LE CHANGEMENT MINISTÉRIEL, NATUREL
Melhem Karam: Qu’est-ce qui vous a porté à envisager, sérieusement, de procéder à un changement ministériel: seraient-ce les critiques, le rapport de l’organisme de contrôle sur la corruption ou bien le gel des négociations de paix et les possibilités d’explosion sur le terrain?
Président Arafat: “D’abord, le rapport de l’organisme de contrôle ne parle pas de corruption, mais de certaines décisions prises, surtout quand nous avons accordé des facilités pour les investissements dans notre pays. Ce que nous avons offert aux investisseurs  est en-deçà de ce que nous devons donner.
“En ce qui concerne les impôts sur les revenants, est-il logique de surcharger le Palestinien qui réintègre sa patrie avec ses meubles? Au contraire, nous devons encourager les gens à revenir. De même, on nous demande pourquoi nous ne percevons pas les factures d’électricité des camps remontant au temps de l’intifada.
“Le changement ministériel est une chose naturelle après une longue période, d’autant que deux ministres sont morts: Elias Freij et Hassan Tahtouh, alors qu’un troisième est malade.
“Certains membres du Cabinet cumulent les fonctions et sept d’entre eux ont en charge deux portefeuilles, notamment ceux de la Culture, de l’Information, de l’Economie et du Commerce.”

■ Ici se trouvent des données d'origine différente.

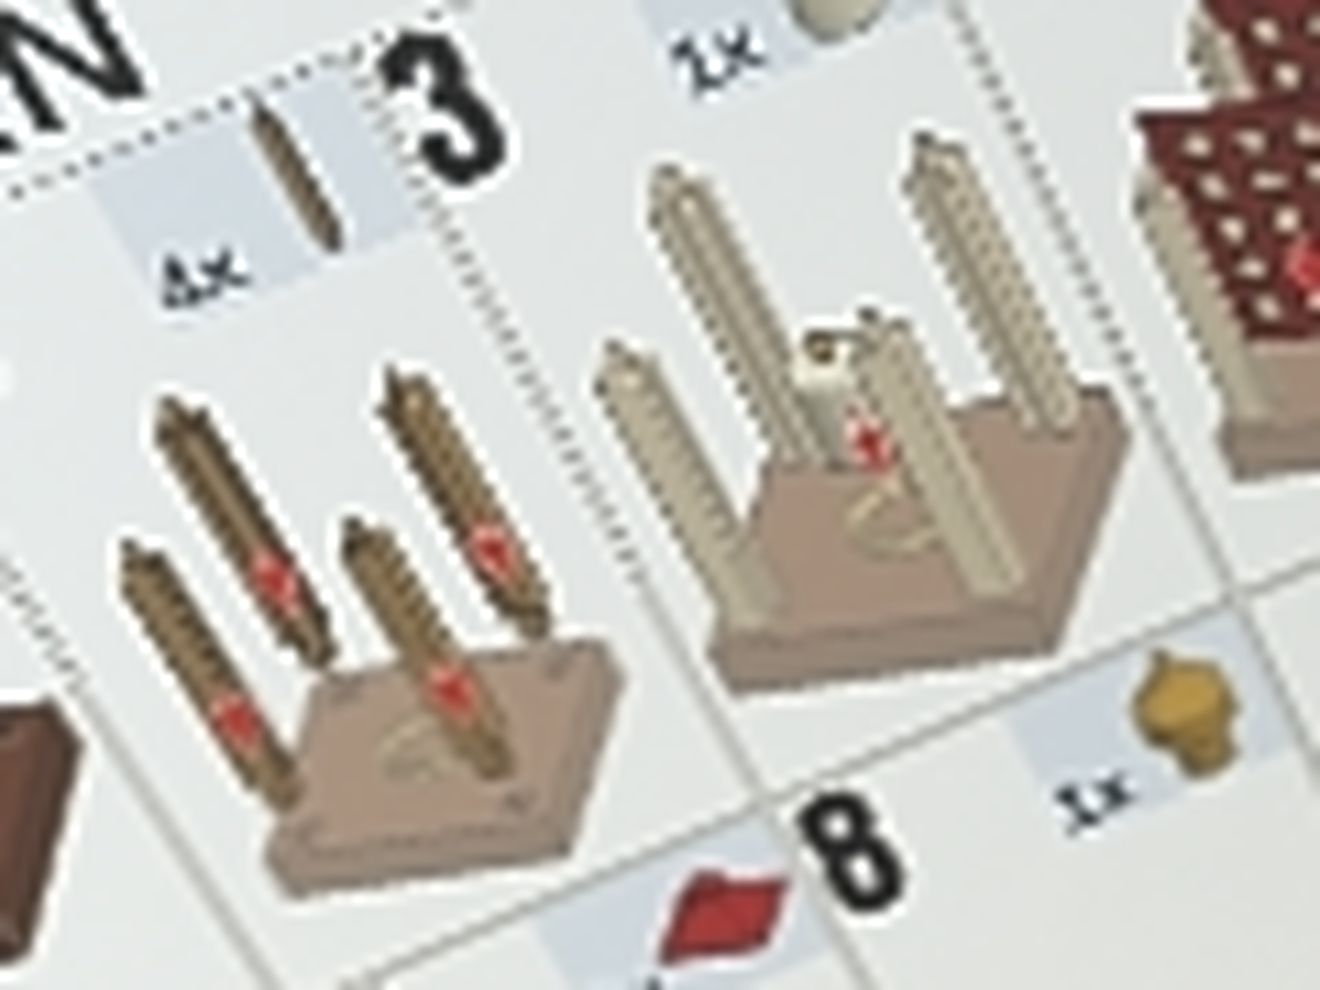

LE SOMMET TRIPARTITE DU CAIRE
Melhem Karam: - Pourquoi le sommet tripartite qui vous a réuni dimanche au Caire avec le président Hosni Moubarak et le roi Hussein?
Président Arafat: “Nous avons jugé nécessaire de nous concerter à propos de l’action dangereuse engagée par le gouvernement israélien contre le peuple palestinien, l’opération de paix, les accords conclus; contre l’embargo et la fermeture qui nous coûte des pertes excédant dix millions de dollars par jour.
“Ce montant menace notre économie d’une grande catastrophe, d’autant que notre économie en est à son début.
“Nous avons échangé les idées sur ce que nous pouvons faire en cette phase grave que nous traversons avec la nation arabe. De même, nous avons pris connaissance de ce qui se passe à Jérusalem où les Israéliens élargissent les limites administratives de la Ville sainte à l’effet d’y construire de nouvelles colonies de peuplement et, partant, de judaïser la cité et d’y opérer un changement démographique. De ce fait, les chrétiens et les musulmans ne pourront plus avoir accès aux lieux de culte, ni réciter leurs prières dans leurs églises et mosquées.”

EN MAI 99, J’AURAI LE DROIT DE PROCLAMER L’ÉTAT PALESTINIEN
Melhem Karam: - Pensez-vous que les accords d’Oslo ont été dénoncés unilatéralement et que le plan de retrait a perdu tout effet?
Président Arafat: “Les accords stipulent que la période de cinq ans est transitoire. Cela veut dire qu’en mai 1999, j’aurai le droit de proclamer l’Etat palestinien.
“S’il plaît à Dieu, nous pourrons tenir les promesses faites à notre peuple et notre nation arabe. Cependant, le sujet n’est pas personnel; il concerne, aussi, la communauté internationale. Ce n’est pas par pure coïncidence que l’Union européenne a reconnu dans son dernier communiqué le droit à l’autodétermination du peuple palestinien et son droit à créer un Etat. Rappelons-nous ce qu’a dit l’épouse du président Clinton à propos de cet Etat. Ce ne sont pas des propos en l’air: ils sont importants et ont des portées positives, à l’instar de la position des Nations Unies.
“D’autant que l’ONU est saisie de deux questions importantes que l’Assemblée générale doit débattre: Primo, l’élévation de la représentation palestinienne dans les institutions internationales. Secundo, la proposition présentée par le groupe arabe pour faire face aux dangers qui menacent Jérusalem, en raison des décisions dangereuses prises par le gouvernement israélien et la municipalité contre les habitants palestiniens, chrétiens et musulmans; et contre le cachet religieux, culturel et démographique de la Ville sainte.”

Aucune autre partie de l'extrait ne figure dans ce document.